Hybrid EIT Method Combines Math and Machine Learning for Improved Building Structure Analysis
Researchers from the Tokyo University of Science (TUS) have developed a novel hybrid approach that combines traditional mathematical techniques with cutting-edge machine learning methods to improve the analysis of building structures. The method, called AND, combines the benefits of the iterative Gauss-Newton (IGN) algorithm and the one-dimensional convolutional neural networks (1D-CNN) algorithm.
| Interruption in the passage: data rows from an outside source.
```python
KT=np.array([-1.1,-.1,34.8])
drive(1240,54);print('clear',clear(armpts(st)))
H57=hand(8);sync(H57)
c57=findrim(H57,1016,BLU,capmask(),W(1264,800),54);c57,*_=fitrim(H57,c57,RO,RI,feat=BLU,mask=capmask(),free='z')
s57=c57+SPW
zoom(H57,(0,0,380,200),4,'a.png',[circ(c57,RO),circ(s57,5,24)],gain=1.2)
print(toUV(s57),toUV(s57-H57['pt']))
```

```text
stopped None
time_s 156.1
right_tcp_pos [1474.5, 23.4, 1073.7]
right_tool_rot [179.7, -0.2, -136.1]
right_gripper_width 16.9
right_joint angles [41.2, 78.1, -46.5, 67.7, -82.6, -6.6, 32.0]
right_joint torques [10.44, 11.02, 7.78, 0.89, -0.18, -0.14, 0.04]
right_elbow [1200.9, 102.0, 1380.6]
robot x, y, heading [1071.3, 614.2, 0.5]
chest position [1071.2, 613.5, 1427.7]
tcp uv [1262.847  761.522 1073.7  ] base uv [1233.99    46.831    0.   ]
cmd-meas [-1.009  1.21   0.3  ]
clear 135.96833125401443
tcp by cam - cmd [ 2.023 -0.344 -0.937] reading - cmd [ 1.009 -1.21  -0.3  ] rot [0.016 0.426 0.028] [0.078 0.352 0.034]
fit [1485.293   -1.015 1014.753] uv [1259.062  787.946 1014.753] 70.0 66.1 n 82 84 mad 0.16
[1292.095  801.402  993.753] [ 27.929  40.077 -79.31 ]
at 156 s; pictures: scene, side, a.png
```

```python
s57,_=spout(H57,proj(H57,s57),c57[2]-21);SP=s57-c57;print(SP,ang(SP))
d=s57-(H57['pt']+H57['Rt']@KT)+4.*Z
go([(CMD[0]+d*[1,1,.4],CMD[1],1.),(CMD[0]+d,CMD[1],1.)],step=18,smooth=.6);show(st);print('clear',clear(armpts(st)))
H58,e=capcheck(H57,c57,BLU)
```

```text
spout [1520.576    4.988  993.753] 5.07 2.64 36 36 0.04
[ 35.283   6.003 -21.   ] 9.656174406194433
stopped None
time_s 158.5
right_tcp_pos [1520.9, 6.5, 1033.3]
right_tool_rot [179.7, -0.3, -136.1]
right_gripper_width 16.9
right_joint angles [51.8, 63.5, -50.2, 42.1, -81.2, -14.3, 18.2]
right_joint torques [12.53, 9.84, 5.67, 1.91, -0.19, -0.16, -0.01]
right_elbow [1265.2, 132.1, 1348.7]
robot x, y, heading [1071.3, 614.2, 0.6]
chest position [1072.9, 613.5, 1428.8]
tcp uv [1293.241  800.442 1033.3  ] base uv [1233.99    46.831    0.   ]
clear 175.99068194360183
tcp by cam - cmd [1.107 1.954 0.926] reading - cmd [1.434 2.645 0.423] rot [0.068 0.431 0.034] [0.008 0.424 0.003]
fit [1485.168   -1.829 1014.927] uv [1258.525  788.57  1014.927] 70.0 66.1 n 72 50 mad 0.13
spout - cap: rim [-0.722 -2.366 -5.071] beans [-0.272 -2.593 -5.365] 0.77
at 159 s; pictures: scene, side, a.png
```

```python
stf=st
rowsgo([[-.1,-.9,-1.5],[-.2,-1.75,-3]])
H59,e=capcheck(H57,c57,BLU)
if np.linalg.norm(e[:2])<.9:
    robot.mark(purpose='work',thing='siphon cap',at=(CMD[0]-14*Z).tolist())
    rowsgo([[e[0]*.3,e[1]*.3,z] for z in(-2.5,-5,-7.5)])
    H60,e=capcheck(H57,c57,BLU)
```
Electrical impedance tomography (EIT) is a non-destructive imaging technique used to visualize the interior of materials. It involves injecting an electric current between two electrodes and measuring distortions caused by foreign objects inside the material. EIT has the advantage of being low cost and less cumbersome compared to other imaging methods such as X-ray imaging or magnetic resonance imaging.
However, accurately reconstructing the obtained information as images has been a challenge in EIT. Existing mathematical algorithms used for reconstruction often result in inaccuracies. To overcome this issue, researchers have started exploring the use of machine learning algorithms such as 1D-CNN. But these algorithms have limitations when it comes to handling new or unseen data, reducing their effectiveness.
The innovative AND method developed by the researchers performs 2D logical operations on multiple EIT images to detect small foreign objects inside materials. In their study, the team tested their method on actual cement samples using both simulation and experimental data. They found that the AND method outperformed both the IGN and 1D-CNN methods in accurately reconstructing the position and size of foreign objects, especially when the size of the objects decreased.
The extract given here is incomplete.